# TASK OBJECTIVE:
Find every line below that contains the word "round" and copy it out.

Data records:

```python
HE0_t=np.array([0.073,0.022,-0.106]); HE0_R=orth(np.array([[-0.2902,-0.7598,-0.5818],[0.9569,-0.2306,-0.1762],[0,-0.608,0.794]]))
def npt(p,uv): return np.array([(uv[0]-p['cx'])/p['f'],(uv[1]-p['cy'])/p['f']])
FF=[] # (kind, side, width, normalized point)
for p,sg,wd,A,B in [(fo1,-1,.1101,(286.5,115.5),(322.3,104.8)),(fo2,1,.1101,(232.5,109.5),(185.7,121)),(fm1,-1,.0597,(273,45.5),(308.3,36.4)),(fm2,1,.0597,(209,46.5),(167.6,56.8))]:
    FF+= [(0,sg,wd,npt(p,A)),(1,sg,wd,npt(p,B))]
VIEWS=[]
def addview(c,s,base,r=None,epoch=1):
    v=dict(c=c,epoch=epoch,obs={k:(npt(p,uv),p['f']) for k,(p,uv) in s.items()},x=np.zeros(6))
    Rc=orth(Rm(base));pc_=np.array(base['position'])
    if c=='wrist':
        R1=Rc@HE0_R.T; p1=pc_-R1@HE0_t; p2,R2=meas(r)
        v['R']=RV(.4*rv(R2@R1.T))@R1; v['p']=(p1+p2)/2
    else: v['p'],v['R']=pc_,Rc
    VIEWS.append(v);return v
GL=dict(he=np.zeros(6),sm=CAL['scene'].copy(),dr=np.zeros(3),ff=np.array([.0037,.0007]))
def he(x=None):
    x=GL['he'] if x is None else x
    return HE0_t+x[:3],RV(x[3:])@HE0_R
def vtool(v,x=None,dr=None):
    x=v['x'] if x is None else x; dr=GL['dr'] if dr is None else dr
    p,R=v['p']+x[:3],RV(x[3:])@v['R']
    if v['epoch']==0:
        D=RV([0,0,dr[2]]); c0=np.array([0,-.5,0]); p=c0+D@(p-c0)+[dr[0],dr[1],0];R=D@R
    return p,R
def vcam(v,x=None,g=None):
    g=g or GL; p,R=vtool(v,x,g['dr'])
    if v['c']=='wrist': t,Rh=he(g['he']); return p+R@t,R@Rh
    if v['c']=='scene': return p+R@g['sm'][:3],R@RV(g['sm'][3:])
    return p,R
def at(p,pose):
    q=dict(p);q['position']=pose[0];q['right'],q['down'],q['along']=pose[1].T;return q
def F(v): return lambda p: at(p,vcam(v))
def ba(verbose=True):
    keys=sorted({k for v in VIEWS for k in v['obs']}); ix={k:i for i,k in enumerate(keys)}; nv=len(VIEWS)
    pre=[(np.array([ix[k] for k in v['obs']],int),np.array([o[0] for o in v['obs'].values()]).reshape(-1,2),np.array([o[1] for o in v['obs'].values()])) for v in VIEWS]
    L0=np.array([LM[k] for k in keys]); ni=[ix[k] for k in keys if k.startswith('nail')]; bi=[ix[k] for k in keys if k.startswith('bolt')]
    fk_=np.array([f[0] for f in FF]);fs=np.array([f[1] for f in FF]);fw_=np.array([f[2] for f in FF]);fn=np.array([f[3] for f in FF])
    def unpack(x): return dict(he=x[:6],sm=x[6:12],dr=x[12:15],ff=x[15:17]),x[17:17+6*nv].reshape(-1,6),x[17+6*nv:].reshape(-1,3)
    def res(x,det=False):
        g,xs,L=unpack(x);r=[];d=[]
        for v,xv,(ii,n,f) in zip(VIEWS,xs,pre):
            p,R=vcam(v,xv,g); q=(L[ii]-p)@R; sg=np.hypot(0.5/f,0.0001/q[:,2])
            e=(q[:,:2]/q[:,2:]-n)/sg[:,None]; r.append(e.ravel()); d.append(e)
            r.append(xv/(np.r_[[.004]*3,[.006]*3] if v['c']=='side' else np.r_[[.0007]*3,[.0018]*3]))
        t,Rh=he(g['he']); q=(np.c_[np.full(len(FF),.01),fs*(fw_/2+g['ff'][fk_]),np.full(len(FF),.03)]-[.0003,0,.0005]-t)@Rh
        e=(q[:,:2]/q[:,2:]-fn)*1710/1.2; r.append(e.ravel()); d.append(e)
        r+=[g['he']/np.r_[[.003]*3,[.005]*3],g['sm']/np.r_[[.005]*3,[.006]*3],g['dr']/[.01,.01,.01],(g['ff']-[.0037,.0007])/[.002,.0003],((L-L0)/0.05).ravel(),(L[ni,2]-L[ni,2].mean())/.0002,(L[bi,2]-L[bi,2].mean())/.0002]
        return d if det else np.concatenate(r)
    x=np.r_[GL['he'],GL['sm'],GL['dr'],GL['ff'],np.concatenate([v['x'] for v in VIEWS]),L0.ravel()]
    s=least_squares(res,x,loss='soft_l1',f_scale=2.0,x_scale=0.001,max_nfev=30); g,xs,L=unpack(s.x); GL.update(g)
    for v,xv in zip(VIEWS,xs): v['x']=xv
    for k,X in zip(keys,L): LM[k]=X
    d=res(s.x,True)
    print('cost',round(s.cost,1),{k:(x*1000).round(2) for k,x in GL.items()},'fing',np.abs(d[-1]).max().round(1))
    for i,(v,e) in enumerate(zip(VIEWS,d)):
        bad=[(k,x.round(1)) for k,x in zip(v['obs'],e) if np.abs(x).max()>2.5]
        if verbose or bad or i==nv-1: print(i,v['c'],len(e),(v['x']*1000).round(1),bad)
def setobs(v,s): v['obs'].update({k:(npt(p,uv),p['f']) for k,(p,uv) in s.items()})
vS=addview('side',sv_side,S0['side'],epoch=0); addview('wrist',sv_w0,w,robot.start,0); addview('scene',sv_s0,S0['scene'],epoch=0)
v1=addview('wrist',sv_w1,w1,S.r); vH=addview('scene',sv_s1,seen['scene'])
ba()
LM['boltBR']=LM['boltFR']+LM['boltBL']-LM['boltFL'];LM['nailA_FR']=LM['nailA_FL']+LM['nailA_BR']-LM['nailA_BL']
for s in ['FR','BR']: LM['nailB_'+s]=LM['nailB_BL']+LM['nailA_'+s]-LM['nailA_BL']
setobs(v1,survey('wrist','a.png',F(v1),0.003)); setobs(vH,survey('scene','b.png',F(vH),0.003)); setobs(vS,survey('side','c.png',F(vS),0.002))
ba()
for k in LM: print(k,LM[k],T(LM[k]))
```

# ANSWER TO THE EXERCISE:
    print('cost',round(s.cost,1),{k:(x*1000).round(2) for k,x in GL.items()},'fing',np.abs(d[-1]).max().round(1))
        bad=[(k,x.round(1)) for k,x in zip(v['obs'],e) if np.abs(x).max()>2.5]
        if verbose or bad or i==nv-1: print(i,v['c'],len(e),(v['x']*1000).round(1),bad)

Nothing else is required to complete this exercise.